SECONDA DOMENICA DOPO L’EPIFANIA
16 gennaio 2022 – Rito Ambrosiano – Anno C
Intercede la regina, adorna di bellezza
Giovanni 2,1-11: Il segno alle nozze di Cana – In quel tempo. 1Vi fu una festa di nozze a Cana di Galilea e c’era la madre di Gesù. 2Fu invitato alle nozze anche Gesù con i suoi discepoli. 3Venuto a mancare il vino, la madre di Gesù gli disse: «Non hanno vino». 4E Gesù le rispose: «Donna, che vuoi da me?
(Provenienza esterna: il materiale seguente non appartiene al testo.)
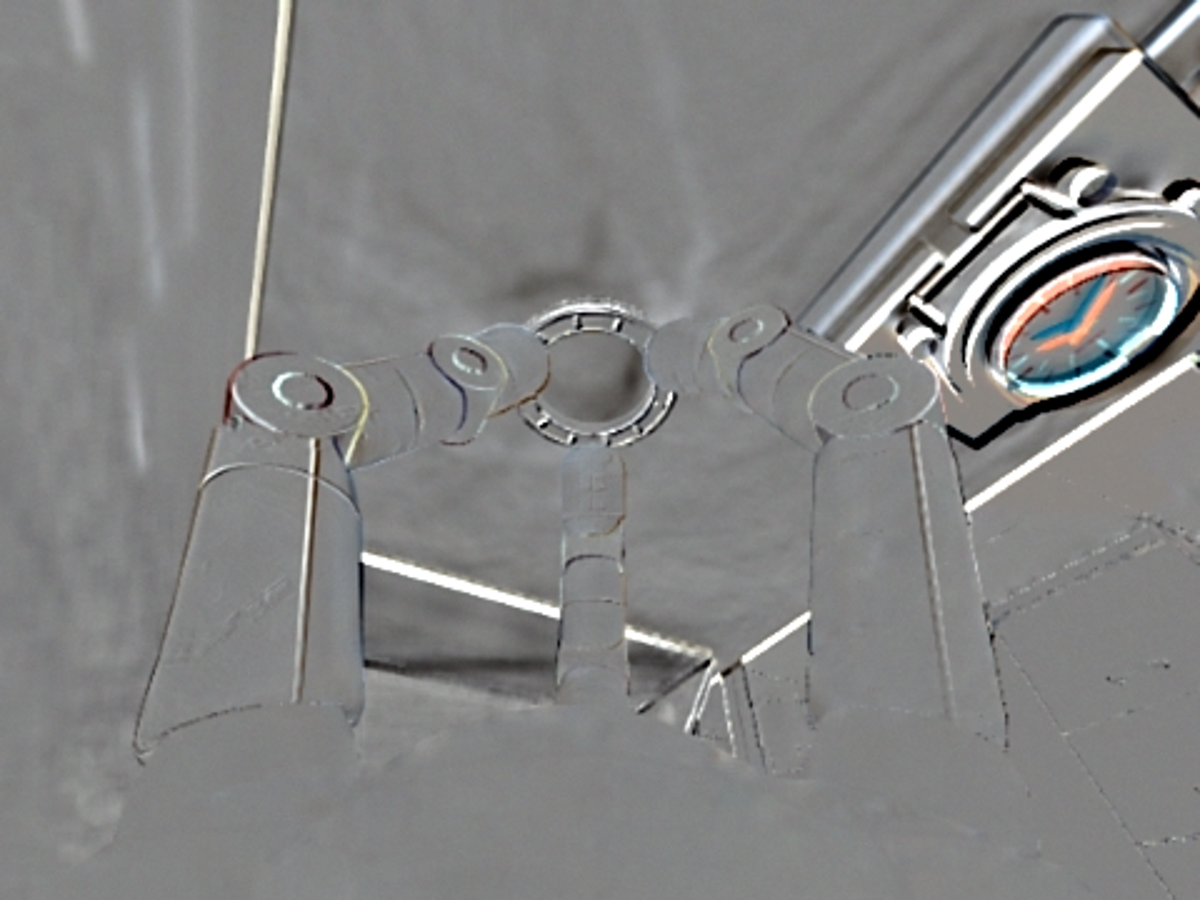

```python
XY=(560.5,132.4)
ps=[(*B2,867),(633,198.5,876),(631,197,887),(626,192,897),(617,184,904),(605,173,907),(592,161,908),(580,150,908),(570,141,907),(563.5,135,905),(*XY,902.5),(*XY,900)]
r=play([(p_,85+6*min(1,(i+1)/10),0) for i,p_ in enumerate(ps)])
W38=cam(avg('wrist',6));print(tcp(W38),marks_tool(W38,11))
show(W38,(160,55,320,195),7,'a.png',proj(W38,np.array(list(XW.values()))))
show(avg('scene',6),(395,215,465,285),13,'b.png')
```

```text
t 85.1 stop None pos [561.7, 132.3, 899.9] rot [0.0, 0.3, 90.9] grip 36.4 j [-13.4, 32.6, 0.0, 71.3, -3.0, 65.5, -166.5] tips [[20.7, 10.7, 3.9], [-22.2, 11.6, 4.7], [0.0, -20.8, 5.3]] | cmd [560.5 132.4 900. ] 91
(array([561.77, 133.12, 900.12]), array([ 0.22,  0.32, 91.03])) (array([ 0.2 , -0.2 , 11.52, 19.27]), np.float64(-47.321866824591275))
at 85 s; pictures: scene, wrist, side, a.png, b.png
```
Non è ancora giunta la mia ora». 5Sua madre disse ai servitori: «Qualsiasi cosa vi dica, fatela». 6Vi erano là sei anfore di pietra per la purificazione rituale dei Giudei, contenenti ciascuna da ottanta e centoventi litri. 7E Gesù disse loro: «Riempite d’acqua le anfore»; e le riempirono fino all’orlo. 8Disse loro di nuovo: «Ora prendetene e portatene a colui che dirige il banchetto». Ed essi gliene portarono. 9Come ebbe assaggiato l’acqua diventata vino, colui che dirigeva il banchetto – il quale non sapeva da dove venisse, ma lo sapevano i servitori che avevano preso l’acqua – chiamò lo sposo 10e gli disse: «Tutti mettono in tavola il vino buono all’inizio e, quando si è già bevuto molto, quello meno buono. Tu invece hai tenuto da parte il vino buono finora». 11Questo, a Cana di Galilea, fu l’inizio dei segni compiuti da Gesù; egli manifestò la sua gloria e i suoi discepoli credettero in lui.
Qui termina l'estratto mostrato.